Millions in severance wages are still legally owed to garment workers globally, according to new findings.
The report from the Worker Rights Consortium probed a modest fraction — or 31 exporting garment factories (roughly 10 percent) — of the factory closures in the industry, finding $39.8 million in severance pay owed to as many as 37,637 workers. Albeit already significant, WRC believes the overall sum to be much higher given the millions of garment workers terminated globally since the outset of the pandemic.
The outstanding severance works out to roughly $1,000 owed to each worker, on average, or about five months’ wages for the typical garment worker. Workers have cited trouble affording food and basic needs. The factories investigated in the report supply brands such as H&M, Gap, Inditex, Next and Nike, among others.
For most of the 1,000 workers dismissed from the Hulu Garment factory in Cambodia, which shuttered last April, relief is distant with $3.6 million in severance still owed, according to the report. The factory supplies for brands like Amazon, which did not respond to requests for comment at press time.
“In this pandemic, unemployed workers desperately need a safety net,” Scott Nova, executive director of the WRC, said in a statement accompanying the report. “Garment workers’ safety net is their legally mandated severance. When brands stand by while suppliers steal that money, the consequences for workers and their families are devastating.”

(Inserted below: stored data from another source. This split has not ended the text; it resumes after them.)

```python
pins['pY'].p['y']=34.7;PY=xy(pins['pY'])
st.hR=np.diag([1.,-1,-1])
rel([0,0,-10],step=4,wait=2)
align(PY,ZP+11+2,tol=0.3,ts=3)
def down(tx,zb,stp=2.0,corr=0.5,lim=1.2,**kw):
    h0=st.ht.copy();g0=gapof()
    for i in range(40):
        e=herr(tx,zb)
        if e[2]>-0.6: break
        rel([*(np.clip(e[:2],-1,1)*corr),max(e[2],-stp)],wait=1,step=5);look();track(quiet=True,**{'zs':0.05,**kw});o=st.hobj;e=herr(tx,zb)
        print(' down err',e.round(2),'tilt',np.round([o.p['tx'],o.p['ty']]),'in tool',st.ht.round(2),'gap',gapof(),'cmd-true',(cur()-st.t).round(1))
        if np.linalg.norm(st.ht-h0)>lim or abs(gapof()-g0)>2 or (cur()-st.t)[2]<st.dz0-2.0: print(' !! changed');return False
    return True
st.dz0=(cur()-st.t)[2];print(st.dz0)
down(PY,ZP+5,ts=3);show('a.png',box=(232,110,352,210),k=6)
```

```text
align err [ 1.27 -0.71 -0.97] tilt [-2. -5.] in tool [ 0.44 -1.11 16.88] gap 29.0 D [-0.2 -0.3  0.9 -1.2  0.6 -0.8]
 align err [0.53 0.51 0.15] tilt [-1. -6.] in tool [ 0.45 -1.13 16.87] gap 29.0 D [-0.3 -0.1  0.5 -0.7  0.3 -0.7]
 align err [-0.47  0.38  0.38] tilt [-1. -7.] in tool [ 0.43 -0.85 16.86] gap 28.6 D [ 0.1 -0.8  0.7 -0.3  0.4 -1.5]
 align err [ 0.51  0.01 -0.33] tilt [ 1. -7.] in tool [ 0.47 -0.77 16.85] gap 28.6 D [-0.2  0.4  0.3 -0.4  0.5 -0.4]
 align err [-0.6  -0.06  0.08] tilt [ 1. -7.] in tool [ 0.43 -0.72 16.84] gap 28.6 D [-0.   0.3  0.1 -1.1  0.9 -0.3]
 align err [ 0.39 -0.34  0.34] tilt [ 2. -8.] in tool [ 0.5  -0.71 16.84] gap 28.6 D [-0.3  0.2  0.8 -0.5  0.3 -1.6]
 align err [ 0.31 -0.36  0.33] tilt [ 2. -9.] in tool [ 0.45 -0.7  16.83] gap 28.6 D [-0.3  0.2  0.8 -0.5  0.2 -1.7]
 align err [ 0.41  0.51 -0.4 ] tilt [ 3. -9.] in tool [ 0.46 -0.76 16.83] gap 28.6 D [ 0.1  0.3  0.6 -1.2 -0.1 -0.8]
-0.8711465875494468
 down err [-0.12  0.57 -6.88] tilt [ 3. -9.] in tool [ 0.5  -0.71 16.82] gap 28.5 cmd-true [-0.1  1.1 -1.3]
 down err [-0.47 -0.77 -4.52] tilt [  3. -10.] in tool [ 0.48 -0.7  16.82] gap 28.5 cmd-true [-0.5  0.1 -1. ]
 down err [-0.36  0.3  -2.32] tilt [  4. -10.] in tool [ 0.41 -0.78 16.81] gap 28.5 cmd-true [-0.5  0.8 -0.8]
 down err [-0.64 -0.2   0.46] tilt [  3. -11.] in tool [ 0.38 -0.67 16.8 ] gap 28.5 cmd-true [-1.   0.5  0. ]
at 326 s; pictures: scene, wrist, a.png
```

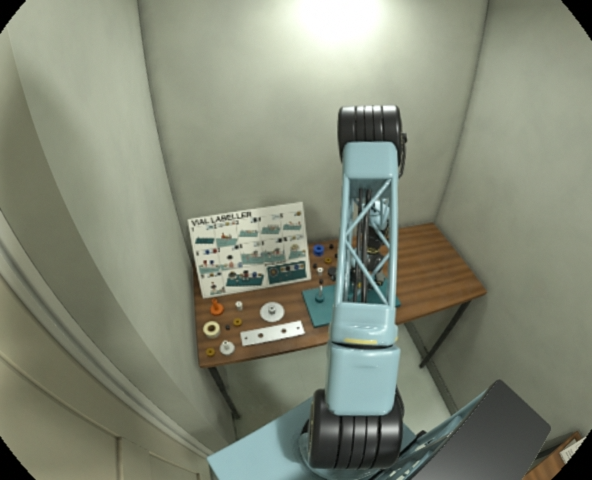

Severance is a legal right for workers in most garment-producing countries and follows along international best practices from the U.N. and the International Labour Organization.
The WRC, along with other labor rights organizations, like the Los Angeles-based Garment Worker Center, has exposed dozens of large-scale wage theft cases over the last 15 years. Now, more than 220 trade union and labor rights organizations, under the campaign aptly titled #PayYourWorkers, are rallying for immediate relief for garment workers in the form of a binding Severance Guarantee Fund.
Some of the buyers identified in the WRC report — including H&M, Inditex, Adidas, Under Armour, Bestseller, C&A and Next — endorsed the ILO’s call to action last April to support apparel manufacturers, but its impact one year later remains unknown.
Some brands have already accounted for the trickle-up in responsibility. As of January 2020, Gap, Hanes, and American Eagle paid out $1.3 million in severance to 500 workers at a former supplier factory in Guatemala.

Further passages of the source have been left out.